GenAI: An Up-and-Coming Risk
While AI is well-known and poses long-term concerns, generative AI (GenAI) is an amplifier of familiar risks, “as opposed to a whole new net category of risk. So, cyber and AI are not like a fire or an explosion or a flood,” explains Eskins. “They are categories of risk emanating from software and hardware and firmware and other technologies...[T]he difference…is speed and scale. Obviously, you deploy agents, you use these tools en masse…if they're supposed to be available and everyone's using a similar tool without layering all their own security and protocols and processes, then you can possibly have a systemic event.”
Eskins suggests that a good first step toward GenAI utilization would be “to start to understand how businesses are using these tools, how it's changing their business model. Then, we can start to underwrite to those things…Then, you can start to model some of those things and therefore start to price some of that for scale and evolve the existing products to account for any nuance. Because, certainly, there will be nuance that will be required over time.”
Responding to a Rapidly Changing Risk Landscape
Insurers emphasize that these tools also present opportunities to “reduce risk, to reduce fraud, [and] to detect security events and anomalies well in advance,” explains Eskins. “So, I think one of the things we can do to respond to the rapidly changing landscape is not move to any side of the extreme of ‘this is the world's greatest technology’ or ‘this is the technology that's going to destroy the world.’”
Eskins suggests asking questions and being open minded about underwriting; considering how to utilize tools to reduce risk within both insurers’ and insureds’ organizations; not overreacting; gaining a deeper understanding by collecting information and data; and communicating effectively about concerns and how they can be overcome to reduce concerns.

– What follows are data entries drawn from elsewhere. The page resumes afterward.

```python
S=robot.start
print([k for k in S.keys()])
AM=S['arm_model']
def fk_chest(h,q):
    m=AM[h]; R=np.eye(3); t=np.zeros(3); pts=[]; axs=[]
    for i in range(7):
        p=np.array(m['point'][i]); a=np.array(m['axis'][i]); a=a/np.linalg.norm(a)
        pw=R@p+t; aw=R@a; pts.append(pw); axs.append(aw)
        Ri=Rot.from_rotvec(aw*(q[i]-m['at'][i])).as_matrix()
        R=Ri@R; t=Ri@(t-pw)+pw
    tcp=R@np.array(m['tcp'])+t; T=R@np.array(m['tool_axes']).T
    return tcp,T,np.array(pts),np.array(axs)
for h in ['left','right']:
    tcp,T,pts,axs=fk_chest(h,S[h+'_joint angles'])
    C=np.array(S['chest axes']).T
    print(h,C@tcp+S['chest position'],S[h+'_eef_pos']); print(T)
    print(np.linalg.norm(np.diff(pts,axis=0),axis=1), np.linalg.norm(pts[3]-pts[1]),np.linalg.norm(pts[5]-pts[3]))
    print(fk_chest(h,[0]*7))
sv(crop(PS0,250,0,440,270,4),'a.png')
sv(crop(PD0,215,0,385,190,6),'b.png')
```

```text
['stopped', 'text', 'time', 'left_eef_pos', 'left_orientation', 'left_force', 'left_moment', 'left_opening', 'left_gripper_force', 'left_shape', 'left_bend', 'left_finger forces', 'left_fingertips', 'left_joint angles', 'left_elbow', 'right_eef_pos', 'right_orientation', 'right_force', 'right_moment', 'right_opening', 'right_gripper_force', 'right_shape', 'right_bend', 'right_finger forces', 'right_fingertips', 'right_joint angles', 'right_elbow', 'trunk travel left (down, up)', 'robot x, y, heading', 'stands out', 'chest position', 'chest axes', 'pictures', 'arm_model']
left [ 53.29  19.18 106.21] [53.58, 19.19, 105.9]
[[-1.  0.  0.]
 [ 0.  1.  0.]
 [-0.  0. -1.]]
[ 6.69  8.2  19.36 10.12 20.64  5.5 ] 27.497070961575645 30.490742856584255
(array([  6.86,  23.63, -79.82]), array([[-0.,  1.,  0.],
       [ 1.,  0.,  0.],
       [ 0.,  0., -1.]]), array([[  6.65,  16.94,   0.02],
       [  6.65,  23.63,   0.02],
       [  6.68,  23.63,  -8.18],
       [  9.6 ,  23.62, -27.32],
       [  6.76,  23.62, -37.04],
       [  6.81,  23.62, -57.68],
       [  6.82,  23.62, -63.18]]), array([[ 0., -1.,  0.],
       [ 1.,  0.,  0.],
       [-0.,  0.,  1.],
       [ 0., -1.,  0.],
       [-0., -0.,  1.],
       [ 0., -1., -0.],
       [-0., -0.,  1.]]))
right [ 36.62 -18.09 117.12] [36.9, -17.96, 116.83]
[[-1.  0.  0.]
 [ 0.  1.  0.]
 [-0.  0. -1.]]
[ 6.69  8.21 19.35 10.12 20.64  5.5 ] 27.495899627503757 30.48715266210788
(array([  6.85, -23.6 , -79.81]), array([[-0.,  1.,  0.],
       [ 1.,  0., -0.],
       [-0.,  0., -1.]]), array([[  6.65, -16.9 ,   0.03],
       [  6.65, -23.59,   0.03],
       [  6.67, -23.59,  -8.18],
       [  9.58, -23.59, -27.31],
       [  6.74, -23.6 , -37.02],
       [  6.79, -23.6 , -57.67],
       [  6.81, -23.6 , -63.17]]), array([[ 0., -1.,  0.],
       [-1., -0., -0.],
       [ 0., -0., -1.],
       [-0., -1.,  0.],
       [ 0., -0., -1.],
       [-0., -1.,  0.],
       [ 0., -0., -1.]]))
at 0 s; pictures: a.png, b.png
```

“More and more, we're talking to our clients about not just looking at [a client’s] immediate risk but making sure they're looking at and addressing the risks throughout their ecosystem…which reduces friction in the process and helps us all grow,” explains Quigley.
Then, Quigley explains, if the product goes down through no fault of the tech company, but because of a cloud host or provider, the company can still provide the amplification, indemnification, or assistance to the end user.
Challenges in Casualty Risk
“Tech companies now face a new reality as most insurers—focused on increasing casualty claims costs and lacking a true understanding of tech products’ casualty risk—have significantly lowered available limits, with few willing to go as high as $25 million across the tower,” according to the report.
“A heightened litigation environment, coupled with longer claim cycles and soaring jury verdicts, has created a perfect storm that is reshaping how insurers assess casualty risk overall.” For tech companies in particular, casualty-related issues are more pronounced as their products become more ubiquitous—from smart home devices to wearable technology to medical devices to vehicles and beyond.
As Nuclear Verdicts and social inflation rise, insurers are increasingly cautious of tech products that could cause injuries, catastrophes, or fatalities. “The potential for high-stakes claims has made insurers hesitant to provide traditional limits, as they grapple with the uncertainty surrounding these risks.” As a result, tech companies face challenges securing desired casualty insurance limits. These changes in the casualty insurance market, the report emphasizes, require open communication between tech companies and insurers to enhance the chances of securing sufficient coverage.